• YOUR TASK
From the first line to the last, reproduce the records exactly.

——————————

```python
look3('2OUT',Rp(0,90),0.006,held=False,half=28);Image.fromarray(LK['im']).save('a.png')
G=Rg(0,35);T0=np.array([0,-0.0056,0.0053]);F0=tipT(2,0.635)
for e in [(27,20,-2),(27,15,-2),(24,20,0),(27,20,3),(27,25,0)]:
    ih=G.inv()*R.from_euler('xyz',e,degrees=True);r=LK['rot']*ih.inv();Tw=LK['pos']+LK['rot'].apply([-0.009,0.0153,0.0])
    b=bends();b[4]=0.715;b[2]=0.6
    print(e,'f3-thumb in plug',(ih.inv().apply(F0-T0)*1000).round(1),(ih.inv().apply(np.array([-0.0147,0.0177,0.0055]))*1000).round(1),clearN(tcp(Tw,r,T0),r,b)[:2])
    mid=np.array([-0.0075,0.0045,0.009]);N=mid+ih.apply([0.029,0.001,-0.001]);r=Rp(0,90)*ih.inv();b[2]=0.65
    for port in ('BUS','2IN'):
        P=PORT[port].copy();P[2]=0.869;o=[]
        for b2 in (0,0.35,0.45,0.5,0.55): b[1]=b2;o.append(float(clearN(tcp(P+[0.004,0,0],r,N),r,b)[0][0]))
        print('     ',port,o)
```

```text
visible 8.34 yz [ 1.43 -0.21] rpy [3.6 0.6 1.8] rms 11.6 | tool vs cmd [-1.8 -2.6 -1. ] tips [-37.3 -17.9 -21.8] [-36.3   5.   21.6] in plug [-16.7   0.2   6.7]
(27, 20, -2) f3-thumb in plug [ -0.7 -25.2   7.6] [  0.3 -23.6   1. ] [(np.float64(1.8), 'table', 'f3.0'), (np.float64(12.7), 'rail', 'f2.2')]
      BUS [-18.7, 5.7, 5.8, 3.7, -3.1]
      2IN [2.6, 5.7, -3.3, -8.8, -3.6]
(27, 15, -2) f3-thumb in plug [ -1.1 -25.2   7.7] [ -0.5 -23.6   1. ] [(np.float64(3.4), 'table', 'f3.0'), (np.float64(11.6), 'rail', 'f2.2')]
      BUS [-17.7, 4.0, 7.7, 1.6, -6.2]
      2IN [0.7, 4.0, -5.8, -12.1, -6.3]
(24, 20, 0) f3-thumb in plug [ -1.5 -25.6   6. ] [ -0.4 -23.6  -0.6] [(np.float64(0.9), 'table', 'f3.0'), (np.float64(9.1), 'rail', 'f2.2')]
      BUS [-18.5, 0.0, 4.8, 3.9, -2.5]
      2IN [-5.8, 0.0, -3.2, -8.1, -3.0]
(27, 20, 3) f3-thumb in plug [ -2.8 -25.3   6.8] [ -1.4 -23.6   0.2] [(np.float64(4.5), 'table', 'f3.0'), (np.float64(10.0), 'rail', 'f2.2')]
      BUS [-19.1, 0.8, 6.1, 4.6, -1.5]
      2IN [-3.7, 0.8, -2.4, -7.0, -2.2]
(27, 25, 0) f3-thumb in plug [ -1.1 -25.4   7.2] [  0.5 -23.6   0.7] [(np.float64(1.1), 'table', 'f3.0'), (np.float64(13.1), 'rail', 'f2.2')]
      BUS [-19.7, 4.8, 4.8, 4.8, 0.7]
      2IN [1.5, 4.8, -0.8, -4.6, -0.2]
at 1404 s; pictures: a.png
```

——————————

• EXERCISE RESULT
```python
look3('2OUT',Rp(0,90),0.006,held=False,half=28);Image.fromarray(LK['im']).save('a.png')
G=Rg(0,35);T0=np.array([0,-0.0056,0.0053]);F0=tipT(2,0.635)
for e in [(27,20,-2),(27,15,-2),(24,20,0),(27,20,3),(27,25,0)]:
    ih=G.inv()*R.from_euler('xyz',e,degrees=True);r=LK['rot']*ih.inv();Tw=LK['pos']+LK['rot'].apply([-0.009,0.0153,0.0])
    b=bends();b[4]=0.715;b[2]=0.6
    print(e,'f3-thumb in plug',(ih.inv().apply(F0-T0)*1000).round(1),(ih.inv().apply(np.array([-0.0147,0.0177,0.0055]))*1000).round(1),clearN(tcp(Tw,r,T0),r,b)[:2])
    mid=np.array([-0.0075,0.0045,0.009]);N=mid+ih.apply([0.029,0.001,-0.001]);r=Rp(0,90)*ih.inv();b[2]=0.65
    for port in ('BUS','2IN'):
        P=PORT[port].copy();P[2]=0.869;o=[]
        for b2 in (0,0.35,0.45,0.5,0.55): b[1]=b2;o.append(float(clearN(tcp(P+[0.004,0,0],r,N),r,b)[0][0]))
        print('     ',port,o)
```

```text
visible 8.34 yz [ 1.43 -0.21] rpy [3.6 0.6 1.8] rms 11.6 | tool vs cmd [-1.8 -2.6 -1. ] tips [-37.3 -17.9 -21.8] [-36.3   5.   21.6] in plug [-16.7   0.2   6.7]
(27, 20, -2) f3-thumb in plug [ -0.7 -25.2   7.6] [  0.3 -23.6   1. ] [(np.float64(1.8), 'table', 'f3.0'), (np.float64(12.7), 'rail', 'f2.2')]
      BUS [-18.7, 5.7, 5.8, 3.7, -3.1]
      2IN [2.6, 5.7, -3.3, -8.8, -3.6]
(27, 15, -2) f3-thumb in plug [ -1.1 -25.2   7.7] [ -0.5 -23.6   1. ] [(np.float64(3.4), 'table', 'f3.0'), (np.float64(11.6), 'rail', 'f2.2')]
      BUS [-17.7, 4.0, 7.7, 1.6, -6.2]
      2IN [0.7, 4.0, -5.8, -12.1, -6.3]
(24, 20, 0) f3-thumb in plug [ -1.5 -25.6   6. ] [ -0.4 -23.6  -0.6] [(np.float64(0.9), 'table', 'f3.0'), (np.float64(9.1), 'rail', 'f2.2')]
      BUS [-18.5, 0.0, 4.8, 3.9, -2.5]
      2IN [-5.8, 0.0, -3.2, -8.1, -3.0]
(27, 20, 3) f3-thumb in plug [ -2.8 -25.3   6.8] [ -1.4 -23.6   0.2] [(np.float64(4.5), 'table', 'f3.0'), (np.float64(10.0), 'rail', 'f2.2')]
      BUS [-19.1, 0.8, 6.1, 4.6, -1.5]
      2IN [-3.7, 0.8, -2.4, -7.0, -2.2]
(27, 25, 0) f3-thumb in plug [ -1.1 -25.4   7.2] [  0.5 -23.6   0.7] [(np.float64(1.1), 'table', 'f3.0'), (np.float64(13.1), 'rail', 'f2.2')]
      BUS [-19.7, 4.8, 4.8, 4.8, 0.7]
      2IN [1.5, 4.8, -0.8, -4.6, -0.2]
at 1404 s; pictures: a.png
```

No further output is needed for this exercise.